両サイドにはスナップボタンがあり、マチの開閉ができるのもミニショッパーの特徴。見た目以上にたくさん入るので、ookamiさんはペットボトルを2人分持ち運ぶこともあるそうです。内側には、仕切りのないポケットを2つ備えました。
「内ポケットって、細かく仕切られていて何をどこに入れるか指定してくれるものもありますよね。私はガンガン物を入れていきたいタイプなので、このミニショッパーは、ポケットの使い方の自由が残されているのも素敵だなと思いました。スマホがぽんっと入るくらい深いことに最初はびっくりして。息子の折り紙もよく入れています」(ookamiさん)

生きた証に愛しさが増す
ookamiさんにレザーの触り心地について伺うと、「もともと柔らかくて。いっぱい使い込んだ後のような味わいが最初からあった」とのこと。そんな話をしながら、ふとバッグの表面に小さなキズが入っていることに気がつきました。
「これは豚さんが生きていた時にケンカしたキズですね。

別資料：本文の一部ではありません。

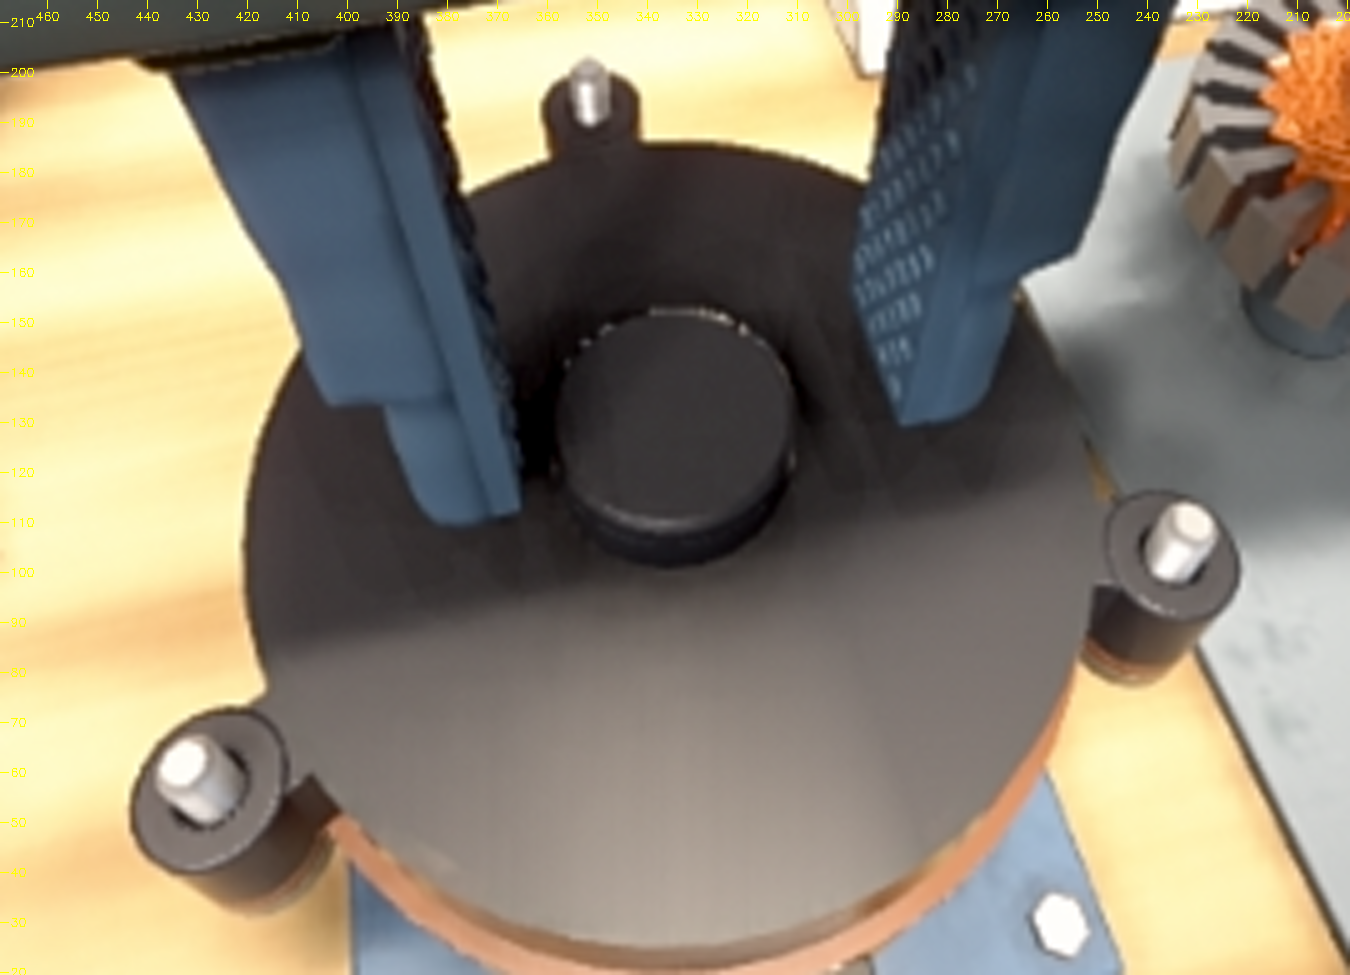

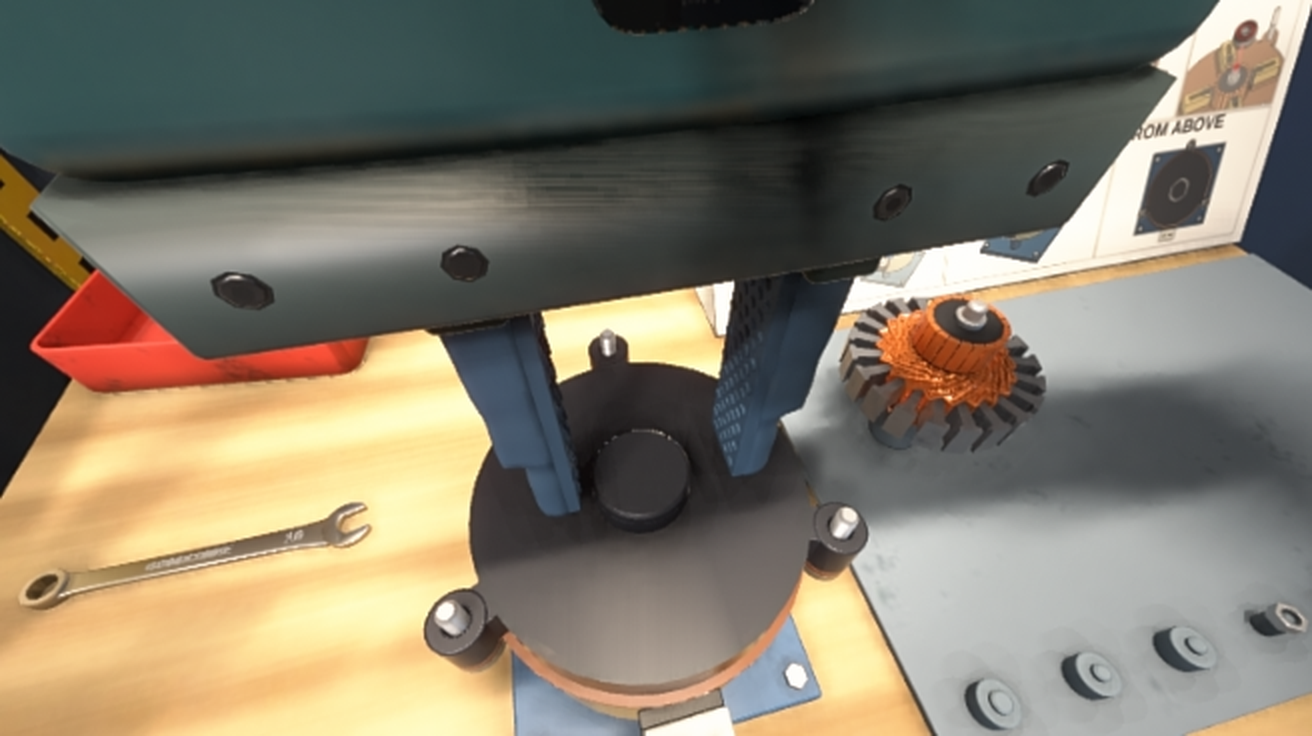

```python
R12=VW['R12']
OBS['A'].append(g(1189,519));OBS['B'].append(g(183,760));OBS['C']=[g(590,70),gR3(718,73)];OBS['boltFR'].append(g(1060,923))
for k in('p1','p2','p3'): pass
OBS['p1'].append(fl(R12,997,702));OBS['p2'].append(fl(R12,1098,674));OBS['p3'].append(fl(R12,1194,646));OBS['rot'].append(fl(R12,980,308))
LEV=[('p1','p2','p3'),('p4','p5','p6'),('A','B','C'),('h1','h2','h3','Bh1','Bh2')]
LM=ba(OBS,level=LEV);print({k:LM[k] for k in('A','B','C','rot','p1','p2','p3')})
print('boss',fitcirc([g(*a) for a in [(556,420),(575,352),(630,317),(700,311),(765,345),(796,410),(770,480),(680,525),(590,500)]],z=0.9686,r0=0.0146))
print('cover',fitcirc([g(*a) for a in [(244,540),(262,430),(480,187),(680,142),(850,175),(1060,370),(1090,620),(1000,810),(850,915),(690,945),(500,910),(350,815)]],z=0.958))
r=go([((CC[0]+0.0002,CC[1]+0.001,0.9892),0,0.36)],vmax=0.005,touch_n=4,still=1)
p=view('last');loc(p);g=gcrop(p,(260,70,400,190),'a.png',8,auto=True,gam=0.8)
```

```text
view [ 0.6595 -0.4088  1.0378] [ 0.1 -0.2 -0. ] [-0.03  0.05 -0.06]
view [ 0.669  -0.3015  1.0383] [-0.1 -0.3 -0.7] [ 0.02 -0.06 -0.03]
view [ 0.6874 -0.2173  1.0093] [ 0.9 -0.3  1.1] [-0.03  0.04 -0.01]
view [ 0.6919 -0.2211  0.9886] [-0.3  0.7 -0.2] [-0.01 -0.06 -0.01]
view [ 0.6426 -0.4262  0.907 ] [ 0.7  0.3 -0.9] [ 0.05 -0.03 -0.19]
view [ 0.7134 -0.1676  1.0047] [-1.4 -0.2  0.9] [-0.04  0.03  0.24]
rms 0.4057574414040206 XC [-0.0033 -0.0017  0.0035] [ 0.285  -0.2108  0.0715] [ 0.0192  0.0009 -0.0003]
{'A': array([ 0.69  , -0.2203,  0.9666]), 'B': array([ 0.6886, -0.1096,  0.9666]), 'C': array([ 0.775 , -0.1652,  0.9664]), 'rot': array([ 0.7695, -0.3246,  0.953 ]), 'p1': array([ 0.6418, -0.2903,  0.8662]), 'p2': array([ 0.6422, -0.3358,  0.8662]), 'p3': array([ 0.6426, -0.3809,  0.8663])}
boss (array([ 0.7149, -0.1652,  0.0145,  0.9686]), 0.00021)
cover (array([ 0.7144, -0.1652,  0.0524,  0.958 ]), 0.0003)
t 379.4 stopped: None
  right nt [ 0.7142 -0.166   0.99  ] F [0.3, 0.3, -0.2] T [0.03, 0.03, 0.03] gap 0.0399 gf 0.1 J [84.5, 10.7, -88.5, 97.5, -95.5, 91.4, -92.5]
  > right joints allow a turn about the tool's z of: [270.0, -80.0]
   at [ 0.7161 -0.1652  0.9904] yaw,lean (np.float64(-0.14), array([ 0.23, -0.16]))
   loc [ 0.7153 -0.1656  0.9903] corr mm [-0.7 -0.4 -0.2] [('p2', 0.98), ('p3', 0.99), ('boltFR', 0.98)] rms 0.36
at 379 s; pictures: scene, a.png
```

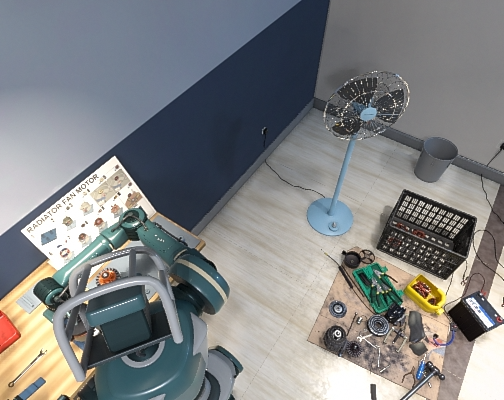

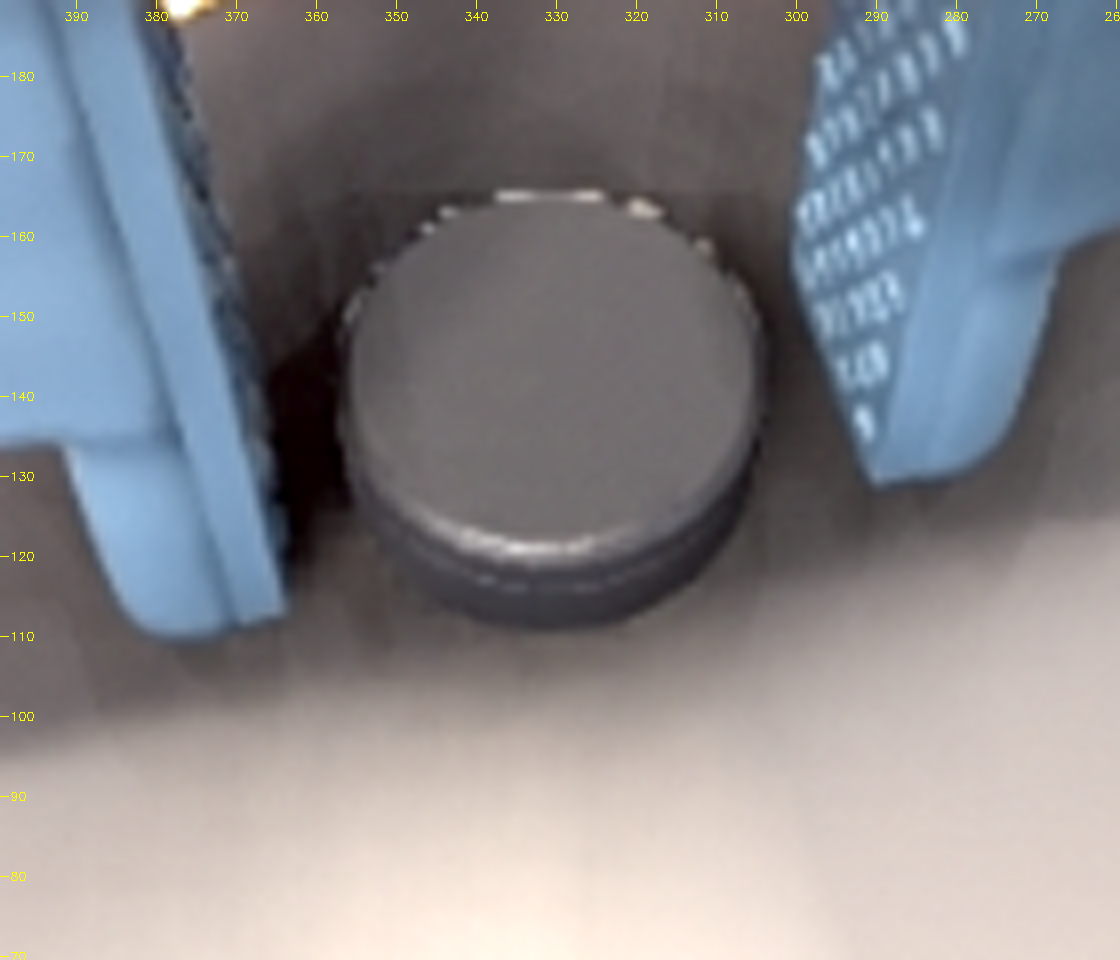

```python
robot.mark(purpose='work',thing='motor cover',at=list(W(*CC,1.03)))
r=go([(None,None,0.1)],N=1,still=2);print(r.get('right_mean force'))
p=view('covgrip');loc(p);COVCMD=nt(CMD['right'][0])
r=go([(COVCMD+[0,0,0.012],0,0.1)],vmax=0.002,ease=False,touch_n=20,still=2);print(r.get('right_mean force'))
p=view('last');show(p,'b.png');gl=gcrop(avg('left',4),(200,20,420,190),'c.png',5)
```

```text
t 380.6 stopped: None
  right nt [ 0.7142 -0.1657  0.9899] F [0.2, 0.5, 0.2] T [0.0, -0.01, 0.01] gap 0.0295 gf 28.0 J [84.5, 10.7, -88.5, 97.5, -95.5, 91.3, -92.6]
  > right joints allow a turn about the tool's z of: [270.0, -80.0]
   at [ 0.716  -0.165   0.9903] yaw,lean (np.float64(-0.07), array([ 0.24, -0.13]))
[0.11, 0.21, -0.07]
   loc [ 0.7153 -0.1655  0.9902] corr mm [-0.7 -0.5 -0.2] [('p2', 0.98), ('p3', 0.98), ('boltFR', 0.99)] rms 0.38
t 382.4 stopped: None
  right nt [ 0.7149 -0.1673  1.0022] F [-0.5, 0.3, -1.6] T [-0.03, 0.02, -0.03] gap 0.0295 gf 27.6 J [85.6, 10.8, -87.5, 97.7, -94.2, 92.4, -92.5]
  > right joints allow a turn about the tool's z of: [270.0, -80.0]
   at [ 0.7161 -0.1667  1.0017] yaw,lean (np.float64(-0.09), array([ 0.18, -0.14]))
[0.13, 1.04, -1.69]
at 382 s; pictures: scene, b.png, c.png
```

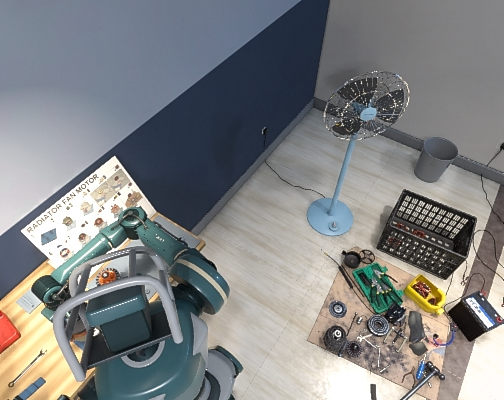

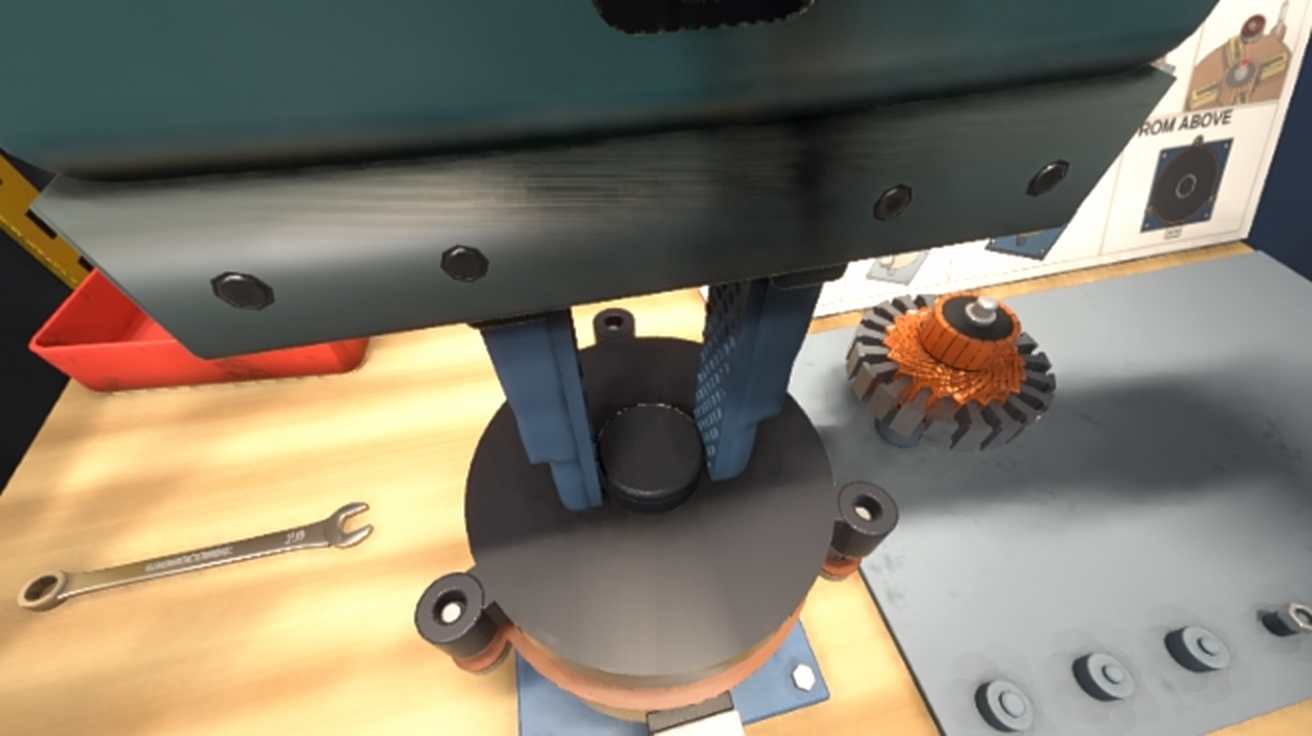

こういったキズや色ムラは天然素材の証でもあるので、それぞれの魅力的な個性として、風合いを生かしながら仕上げているんです。キズは消えることはありませんが、使い込むほど革の表面にツヤが生まれて馴染んでいくので、その変化も楽しんでいただけたらと」(REN秋本)

ミニショッパーに使っている革は「ハリー」という、REN立ち上げ当初から大切にしているオリジナルピッグスキンです。豚革は比較的キズや色ムラが多く、一般的に裏材として使われてきた素材なのですが、とにかく軽くて高密度。薄くても丈夫で、通気性のよさ、布のようなしなやかさが魅力です。ミニショッパーの細身のハンドルは使ううちに少し伸びる傾向がありますが、手馴染みのいいハリーならではの柔らかさを感じながら、ぜひたくさん握ってお出かけしていただけたら嬉しいです。

《蔵前店・神楽坂店》POP UP SHOP 「ookamigocco」(2025.5.23〜6.15)
この度、約2年ぶりとなるPOP UP SHOP開催が決定しました。
5月23日(金)〜 6月1日(日)@蔵前店
6月6日(金)〜 6月15日(日)@神楽坂店
詳細については、RENのWEBサイト及びメルマガにてお知らせいたします。
愛らしい動物たちと一緒に、皆さまのお越しをお待ちしています。

-PROFILE-
ookamigocco
名前の由来は、孤独で自立したイメージを持つ“オオカミ”と、子どもの“ごっこ遊び”。大人になっても遊び心を忘れず、ぬいぐるみと一緒に暮らしたいという想いが込められています。2004年から「巻ぐるみ」の制作を始め、近年ではパペット絵本「Peek-a-Boo」制作、国内外での個展・グループ展開催など、多岐にわたる創作活動をおこなっています。